A superb performance of Amadeo Vives' zarzuela masterpiece, sung with enormous vivacity and brio by the ravishing-voiced Maria Bayo and the sturdy Alfredo Kraus.  With its nineteenth century Madrid setting, its roots in classical Spanish drama  and its festive nocturnal amours, Doña Francisquita provides  a retrospective on the romantic zarzuela tradition and its crowning glory. The work was immediately recognized not only as Vives’ masterpiece, but as the greatest full length zarzuela of its era. If you're not into zarzuela already, this is the perfect place to start your  collection.


Symphony 9 Visionaria
Composer:  Kurt Atterberg
Satu Vihavainen (mezzo-soprano); Gabriel Suovanen (baritone)
NDR Choir, Prague Chamber Choir
NDR Radio Philharmonic, 
Ari Rasilainen
CPO

The 9th and final symphony of Swedish composer Kurt Atterberg bears a superficial relationshp to Beethoven's 9th with its big, expresssive choral sound but Atterburg's world is a good deal less joyous.  Atterberg's choice of texts reflects the lasting impact on his psyche made by World War II and the Korean War. The Poetic Edda, an Icelandic epic dating from around 1270, relates the visions of a wise prophetess (hence the Symphony's title "Sinfonia Visionaria") who foretells the creation of the world, the warring among gods, giants, and humans, the world's destruction, and finally its recreation. 

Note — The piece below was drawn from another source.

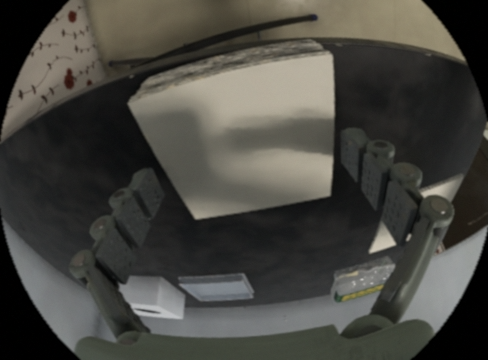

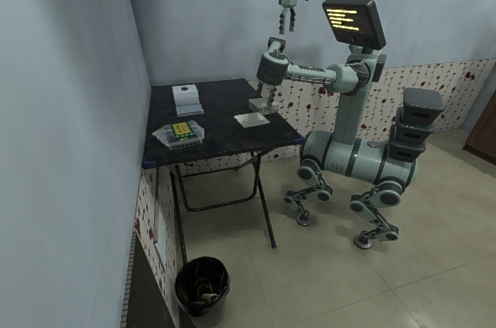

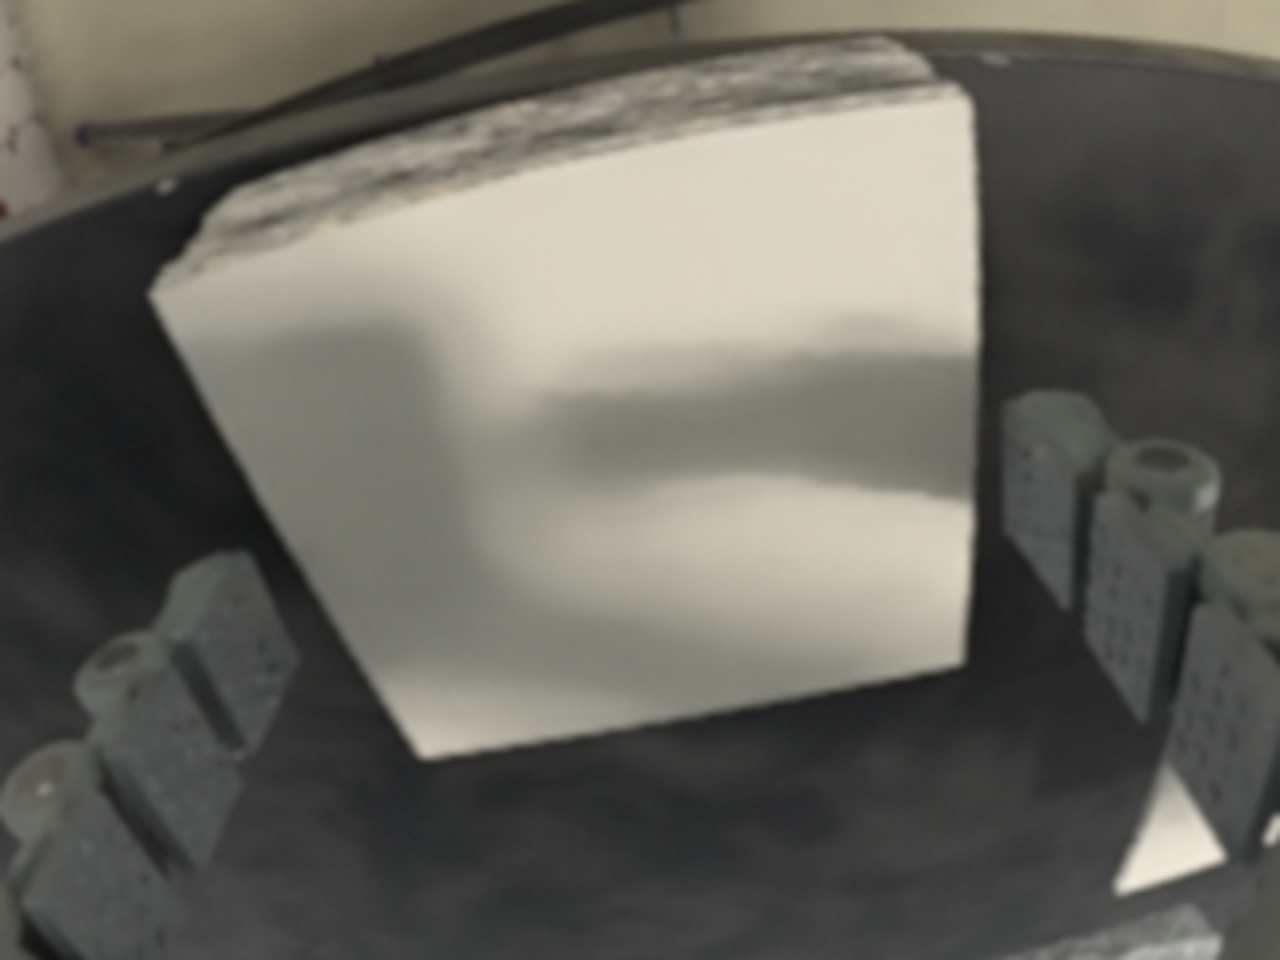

Atterberg uses mezzo-soprano and baritone soloists with chorus and large orchestra, as  well as a quasi-oratorio form, to tell his epic tale. This is extraordinary symphony by a composer who is far too little-known in the musical world.


The Complete Mazurkas
Composer: Karol Szymanowski
Performer: Marc-Andre Hamelin
 Hyperion

Marc-Andre Hamelin continues his extraordinary journey through the forgotten rivers and bayous of the modern piano repetoire with masterful performances  of Szymanowski's Twenty Mazurkas, Op. 50, composed between 1926 and 1931.  After assimilating the influence of Stravinsky, Szymanowski began looking for folk themes in Polish music to rival the Russian folk touches of the master. The Mazurka,  a traditional Polish dance in three-quarter-time with an often erratic-seeming emphasis on the second beat, (and a favorite form for Chopin) offered great possibilities . 

These highly diverse pieces are more complex  than Chopin, more modern and dissonant, yet also more muted and elusive.  Still,  Szymanowski remained too much a romantic to settle for anything less then flamboyant virtuosity--a quality that Hamelin possses by the truckload. 


Accentus
Composers:  Transciptions:
Bach, Barber, Berg, Chopin, Debussy, Mahler, Ravel, Wolf
Peformers: : Choeur De Chambre Accentus, Equilbey
Naive

Worth having for the ravishing performances of Samuel Barber's "Adagio" and Mahler's "Adagietto from Symphony No. 5."